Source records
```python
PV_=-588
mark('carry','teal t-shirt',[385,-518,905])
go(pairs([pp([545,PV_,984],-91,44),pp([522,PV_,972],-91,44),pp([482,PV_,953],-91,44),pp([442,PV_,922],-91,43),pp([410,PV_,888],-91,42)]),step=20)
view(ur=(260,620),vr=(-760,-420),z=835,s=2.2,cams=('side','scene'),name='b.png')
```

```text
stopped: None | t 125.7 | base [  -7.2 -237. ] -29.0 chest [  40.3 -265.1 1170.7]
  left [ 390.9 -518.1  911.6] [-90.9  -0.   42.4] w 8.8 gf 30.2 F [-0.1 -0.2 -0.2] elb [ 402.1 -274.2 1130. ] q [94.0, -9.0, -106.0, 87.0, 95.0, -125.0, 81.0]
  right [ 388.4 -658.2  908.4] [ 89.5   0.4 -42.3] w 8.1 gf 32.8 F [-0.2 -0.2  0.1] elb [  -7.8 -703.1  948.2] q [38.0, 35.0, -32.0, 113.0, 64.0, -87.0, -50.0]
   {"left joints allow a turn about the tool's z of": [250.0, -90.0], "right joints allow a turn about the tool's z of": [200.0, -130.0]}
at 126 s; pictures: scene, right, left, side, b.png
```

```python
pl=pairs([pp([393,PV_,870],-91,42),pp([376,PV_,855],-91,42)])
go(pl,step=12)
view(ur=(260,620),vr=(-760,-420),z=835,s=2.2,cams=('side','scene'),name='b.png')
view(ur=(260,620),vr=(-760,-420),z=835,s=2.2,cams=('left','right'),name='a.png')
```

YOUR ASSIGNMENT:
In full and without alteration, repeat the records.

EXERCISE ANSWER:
```python
PV_=-588
mark('carry','teal t-shirt',[385,-518,905])
go(pairs([pp([545,PV_,984],-91,44),pp([522,PV_,972],-91,44),pp([482,PV_,953],-91,44),pp([442,PV_,922],-91,43),pp([410,PV_,888],-91,42)]),step=20)
view(ur=(260,620),vr=(-760,-420),z=835,s=2.2,cams=('side','scene'),name='b.png')
```

```text
stopped: None | t 125.7 | base [  -7.2 -237. ] -29.0 chest [  40.3 -265.1 1170.7]
  left [ 390.9 -518.1  911.6] [-90.9  -0.   42.4] w 8.8 gf 30.2 F [-0.1 -0.2 -0.2] elb [ 402.1 -274.2 1130. ] q [94.0, -9.0, -106.0, 87.0, 95.0, -125.0, 81.0]
  right [ 388.4 -658.2  908.4] [ 89.5   0.4 -42.3] w 8.1 gf 32.8 F [-0.2 -0.2  0.1] elb [  -7.8 -703.1  948.2] q [38.0, 35.0, -32.0, 113.0, 64.0, -87.0, -50.0]
   {"left joints allow a turn about the tool's z of": [250.0, -90.0], "right joints allow a turn about the tool's z of": [200.0, -130.0]}
at 126 s; pictures: scene, right, left, side, b.png
```

```python
pl=pairs([pp([393,PV_,870],-91,42),pp([376,PV_,855],-91,42)])
go(pl,step=12)
view(ur=(260,620),vr=(-760,-420),z=835,s=2.2,cams=('side','scene'),name='b.png')
view(ur=(260,620),vr=(-760,-420),z=835,s=2.2,cams=('left','right'),name='a.png')
```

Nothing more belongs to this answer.